Research led by Professor Gordon Xu of the Australian Institute for Bioengineering and Nanotechnology (AIBN) has shown that clay nanoparticles can significantly boost immune responses as vaccine adjuvants.
The findings, recently published in the journal Small (2018, 14: e1704465), suggest that these nanoparticles could be used in the development of more effective, longer lasting vaccines.
Vaccines work by presenting the immune system with an inactive version of a virus, bacterium or other pathogen so that the immune system will recognize the invader and mount a swift response should it ever encounter the real thing.
By using an inactive version of the pathogen, or even just a few key pieces of it, a vaccine trains the immune system without actually causing the disease itself.
Unfortunately though, vaccines — including purified proteins and genes — are not able to generate a strong immune response on their own to ensure robust, long-lasting immune memory.
To compensate for this, many vaccines incorporate molecules or composites called adjuvants, which enhance the immune responses and prolong the vaccination effect.
Primarily, adjuvants accomplish this by creating a local inflammatory response, which attracts immune cells to the site of vaccination, enabling more immune cells to come into contact with the vaccine.
Most vaccine formulations now contain adjuvants, and many commercial adjuvants can produce strong reactions in order to stimulate the desired immune response, but these immune responses might end up a bit lopsided. For example, you might get a good humoral immune response, where plenty of antibodies are produced, but fail to also generate a strong cellular immune response, which is needed for long lasting immune cell memory. Ideally you want both.
The most widely used adjuvant, alum (aluminium hydroxide phosphate/sulfate) has a good safety profile and a strong humoral immune response, but it is non-biodegradable and can persist in the body for more than a year, without promoting a strong cellular immune response that is required against bacterial infection.

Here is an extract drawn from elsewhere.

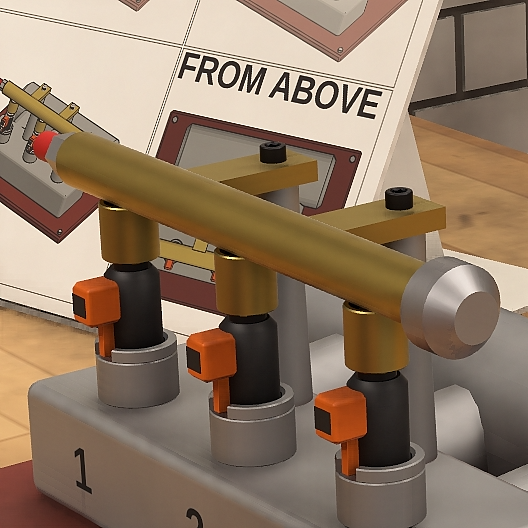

There is a need for the development of easily cleared, biodegradable adjuvants that can stimulate long term humoral and cellular immune responses, without triggering unwanted side-effects.

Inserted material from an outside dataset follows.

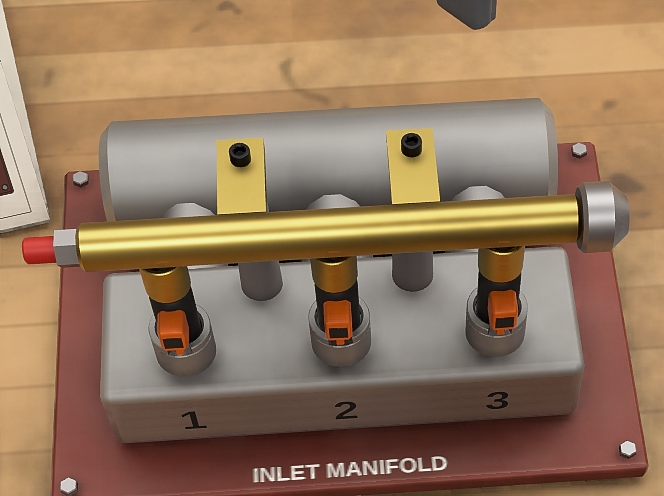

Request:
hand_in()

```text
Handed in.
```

In recent decades, researchers have explored the possibility of using nanoparticles as adjuvants. However, most nanoparticles seem to only promote a moderate immune response and don’t assist with delivery of the vaccine to the immune cells.
Clay nanoparticle vaccines may provide a more promising way forward. A clay nanoparticle vaccine is composed of a nanoscale wafer of clay mineral with an antigen attached on the surface, such as a protein from a virus.
Clay nanoparticles activate a variety of immune responses and also facilitate the uptake of the vaccine by immune cells, but exactly how they do this is not well understood.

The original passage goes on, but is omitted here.